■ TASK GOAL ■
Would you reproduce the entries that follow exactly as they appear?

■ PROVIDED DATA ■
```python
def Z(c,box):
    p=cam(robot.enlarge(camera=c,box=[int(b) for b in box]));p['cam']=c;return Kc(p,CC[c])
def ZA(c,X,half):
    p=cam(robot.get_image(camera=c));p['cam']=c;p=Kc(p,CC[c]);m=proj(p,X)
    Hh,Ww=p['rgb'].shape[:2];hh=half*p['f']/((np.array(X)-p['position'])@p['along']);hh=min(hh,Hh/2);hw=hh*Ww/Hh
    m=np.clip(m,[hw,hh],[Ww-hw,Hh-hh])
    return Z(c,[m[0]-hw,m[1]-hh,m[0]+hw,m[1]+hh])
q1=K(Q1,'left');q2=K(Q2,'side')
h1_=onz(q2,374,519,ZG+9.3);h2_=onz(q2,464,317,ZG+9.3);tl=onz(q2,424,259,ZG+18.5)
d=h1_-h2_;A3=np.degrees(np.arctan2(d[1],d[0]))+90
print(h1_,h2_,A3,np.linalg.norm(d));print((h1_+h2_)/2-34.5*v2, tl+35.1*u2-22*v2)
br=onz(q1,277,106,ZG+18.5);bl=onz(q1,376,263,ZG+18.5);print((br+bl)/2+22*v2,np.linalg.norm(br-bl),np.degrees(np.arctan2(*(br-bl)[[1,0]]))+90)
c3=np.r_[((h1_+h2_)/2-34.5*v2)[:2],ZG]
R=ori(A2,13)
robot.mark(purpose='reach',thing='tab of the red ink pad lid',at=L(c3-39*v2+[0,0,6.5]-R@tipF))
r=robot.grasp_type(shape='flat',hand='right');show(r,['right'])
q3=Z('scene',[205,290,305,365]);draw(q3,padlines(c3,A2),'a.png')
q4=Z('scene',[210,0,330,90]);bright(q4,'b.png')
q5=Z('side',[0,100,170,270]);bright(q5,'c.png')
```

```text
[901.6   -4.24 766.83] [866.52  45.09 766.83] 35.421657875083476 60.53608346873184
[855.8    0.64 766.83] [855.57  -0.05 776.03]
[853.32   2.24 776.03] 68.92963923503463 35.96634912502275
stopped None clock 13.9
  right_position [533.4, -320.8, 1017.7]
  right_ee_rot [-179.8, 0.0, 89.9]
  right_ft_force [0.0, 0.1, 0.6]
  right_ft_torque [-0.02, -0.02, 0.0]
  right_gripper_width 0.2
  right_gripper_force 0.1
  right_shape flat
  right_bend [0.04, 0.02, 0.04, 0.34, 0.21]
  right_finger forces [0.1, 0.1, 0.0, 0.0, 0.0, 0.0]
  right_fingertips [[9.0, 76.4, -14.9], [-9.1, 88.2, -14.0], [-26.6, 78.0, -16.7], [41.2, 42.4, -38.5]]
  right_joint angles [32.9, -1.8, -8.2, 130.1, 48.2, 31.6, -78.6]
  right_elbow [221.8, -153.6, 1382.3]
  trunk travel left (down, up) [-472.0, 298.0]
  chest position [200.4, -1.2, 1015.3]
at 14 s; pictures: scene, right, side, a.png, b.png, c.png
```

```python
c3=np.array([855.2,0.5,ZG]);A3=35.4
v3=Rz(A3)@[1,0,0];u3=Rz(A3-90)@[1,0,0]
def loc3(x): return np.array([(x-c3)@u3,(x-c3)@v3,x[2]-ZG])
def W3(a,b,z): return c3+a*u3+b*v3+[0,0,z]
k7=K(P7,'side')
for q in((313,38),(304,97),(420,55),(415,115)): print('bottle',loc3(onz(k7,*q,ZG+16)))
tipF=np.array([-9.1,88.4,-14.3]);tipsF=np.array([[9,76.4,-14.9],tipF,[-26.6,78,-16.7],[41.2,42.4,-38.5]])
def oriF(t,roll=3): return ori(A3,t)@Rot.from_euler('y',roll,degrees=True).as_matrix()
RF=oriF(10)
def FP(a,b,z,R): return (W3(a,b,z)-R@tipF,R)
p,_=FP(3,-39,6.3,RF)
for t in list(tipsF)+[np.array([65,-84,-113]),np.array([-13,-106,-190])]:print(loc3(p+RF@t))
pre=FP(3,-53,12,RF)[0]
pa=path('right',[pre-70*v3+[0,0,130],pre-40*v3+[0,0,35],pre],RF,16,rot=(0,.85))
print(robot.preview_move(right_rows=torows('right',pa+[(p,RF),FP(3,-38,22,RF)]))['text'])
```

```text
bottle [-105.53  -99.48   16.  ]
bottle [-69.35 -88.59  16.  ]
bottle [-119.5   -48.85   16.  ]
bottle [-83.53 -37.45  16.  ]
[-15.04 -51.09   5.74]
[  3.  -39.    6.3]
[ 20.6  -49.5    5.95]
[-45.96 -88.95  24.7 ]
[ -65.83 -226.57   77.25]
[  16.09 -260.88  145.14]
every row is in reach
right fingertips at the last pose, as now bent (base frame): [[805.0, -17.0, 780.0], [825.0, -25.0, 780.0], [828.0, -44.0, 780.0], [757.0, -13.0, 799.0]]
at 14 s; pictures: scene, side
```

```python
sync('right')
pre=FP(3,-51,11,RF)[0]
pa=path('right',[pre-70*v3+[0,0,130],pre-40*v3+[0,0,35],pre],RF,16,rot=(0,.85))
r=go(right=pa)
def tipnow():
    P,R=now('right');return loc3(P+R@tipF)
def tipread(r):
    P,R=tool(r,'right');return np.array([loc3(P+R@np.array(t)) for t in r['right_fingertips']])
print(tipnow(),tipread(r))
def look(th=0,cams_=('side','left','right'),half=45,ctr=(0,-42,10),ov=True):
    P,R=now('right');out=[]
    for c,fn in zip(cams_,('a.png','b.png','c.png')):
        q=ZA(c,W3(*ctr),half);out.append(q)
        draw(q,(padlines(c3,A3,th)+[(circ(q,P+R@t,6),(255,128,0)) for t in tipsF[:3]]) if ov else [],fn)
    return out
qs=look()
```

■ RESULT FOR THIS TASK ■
```python
def Z(c,box):
    p=cam(robot.enlarge(camera=c,box=[int(b) for b in box]));p['cam']=c;return Kc(p,CC[c])
def ZA(c,X,half):
    p=cam(robot.get_image(camera=c));p['cam']=c;p=Kc(p,CC[c]);m=proj(p,X)
    Hh,Ww=p['rgb'].shape[:2];hh=half*p['f']/((np.array(X)-p['position'])@p['along']);hh=min(hh,Hh/2);hw=hh*Ww/Hh
    m=np.clip(m,[hw,hh],[Ww-hw,Hh-hh])
    return Z(c,[m[0]-hw,m[1]-hh,m[0]+hw,m[1]+hh])
q1=K(Q1,'left');q2=K(Q2,'side')
h1_=onz(q2,374,519,ZG+9.3);h2_=onz(q2,464,317,ZG+9.3);tl=onz(q2,424,259,ZG+18.5)
d=h1_-h2_;A3=np.degrees(np.arctan2(d[1],d[0]))+90
print(h1_,h2_,A3,np.linalg.norm(d));print((h1_+h2_)/2-34.5*v2, tl+35.1*u2-22*v2)
br=onz(q1,277,106,ZG+18.5);bl=onz(q1,376,263,ZG+18.5);print((br+bl)/2+22*v2,np.linalg.norm(br-bl),np.degrees(np.arctan2(*(br-bl)[[1,0]]))+90)
c3=np.r_[((h1_+h2_)/2-34.5*v2)[:2],ZG]
R=ori(A2,13)
robot.mark(purpose='reach',thing='tab of the red ink pad lid',at=L(c3-39*v2+[0,0,6.5]-R@tipF))
r=robot.grasp_type(shape='flat',hand='right');show(r,['right'])
q3=Z('scene',[205,290,305,365]);draw(q3,padlines(c3,A2),'a.png')
q4=Z('scene',[210,0,330,90]);bright(q4,'b.png')
q5=Z('side',[0,100,170,270]);bright(q5,'c.png')
```

```text
[901.6   -4.24 766.83] [866.52  45.09 766.83] 35.421657875083476 60.53608346873184
[855.8    0.64 766.83] [855.57  -0.05 776.03]
[853.32   2.24 776.03] 68.92963923503463 35.96634912502275
stopped None clock 13.9
  right_position [533.4, -320.8, 1017.7]
  right_ee_rot [-179.8, 0.0, 89.9]
  right_ft_force [0.0, 0.1, 0.6]
  right_ft_torque [-0.02, -0.02, 0.0]
  right_gripper_width 0.2
  right_gripper_force 0.1
  right_shape flat
  right_bend [0.04, 0.02, 0.04, 0.34, 0.21]
  right_finger forces [0.1, 0.1, 0.0, 0.0, 0.0, 0.0]
  right_fingertips [[9.0, 76.4, -14.9], [-9.1, 88.2, -14.0], [-26.6, 78.0, -16.7], [41.2, 42.4, -38.5]]
  right_joint angles [32.9, -1.8, -8.2, 130.1, 48.2, 31.6, -78.6]
  right_elbow [221.8, -153.6, 1382.3]
  trunk travel left (down, up) [-472.0, 298.0]
  chest position [200.4, -1.2, 1015.3]
at 14 s; pictures: scene, right, side, a.png, b.png, c.png
```

```python
c3=np.array([855.2,0.5,ZG]);A3=35.4
v3=Rz(A3)@[1,0,0];u3=Rz(A3-90)@[1,0,0]
def loc3(x): return np.array([(x-c3)@u3,(x-c3)@v3,x[2]-ZG])
def W3(a,b,z): return c3+a*u3+b*v3+[0,0,z]
k7=K(P7,'side')
for q in((313,38),(304,97),(420,55),(415,115)): print('bottle',loc3(onz(k7,*q,ZG+16)))
tipF=np.array([-9.1,88.4,-14.3]);tipsF=np.array([[9,76.4,-14.9],tipF,[-26.6,78,-16.7],[41.2,42.4,-38.5]])
def oriF(t,roll=3): return ori(A3,t)@Rot.from_euler('y',roll,degrees=True).as_matrix()
RF=oriF(10)
def FP(a,b,z,R): return (W3(a,b,z)-R@tipF,R)
p,_=FP(3,-39,6.3,RF)
for t in list(tipsF)+[np.array([65,-84,-113]),np.array([-13,-106,-190])]:print(loc3(p+RF@t))
pre=FP(3,-53,12,RF)[0]
pa=path('right',[pre-70*v3+[0,0,130],pre-40*v3+[0,0,35],pre],RF,16,rot=(0,.85))
print(robot.preview_move(right_rows=torows('right',pa+[(p,RF),FP(3,-38,22,RF)]))['text'])
```

```text
bottle [-105.53  -99.48   16.  ]
bottle [-69.35 -88.59  16.  ]
bottle [-119.5   -48.85   16.  ]
bottle [-83.53 -37.45  16.  ]
[-15.04 -51.09   5.74]
[  3.  -39.    6.3]
[ 20.6  -49.5    5.95]
[-45.96 -88.95  24.7 ]
[ -65.83 -226.57   77.25]
[  16.09 -260.88  145.14]
every row is in reach
right fingertips at the last pose, as now bent (base frame): [[805.0, -17.0, 780.0], [825.0, -25.0, 780.0], [828.0, -44.0, 780.0], [757.0, -13.0, 799.0]]
at 14 s; pictures: scene, side
```

```python
sync('right')
pre=FP(3,-51,11,RF)[0]
pa=path('right',[pre-70*v3+[0,0,130],pre-40*v3+[0,0,35],pre],RF,16,rot=(0,.85))
r=go(right=pa)
def tipnow():
    P,R=now('right');return loc3(P+R@tipF)
def tipread(r):
    P,R=tool(r,'right');return np.array([loc3(P+R@np.array(t)) for t in r['right_fingertips']])
print(tipnow(),tipread(r))
def look(th=0,cams_=('side','left','right'),half=45,ctr=(0,-42,10),ov=True):
    P,R=now('right');out=[]
    for c,fn in zip(cams_,('a.png','b.png','c.png')):
        q=ZA(c,W3(*ctr),half);out.append(q)
        draw(q,(padlines(c3,A3,th)+[(circ(q,P+R@t,6),(255,128,0)) for t in tipsF[:3]]) if ov else [],fn)
    return out
qs=look()
```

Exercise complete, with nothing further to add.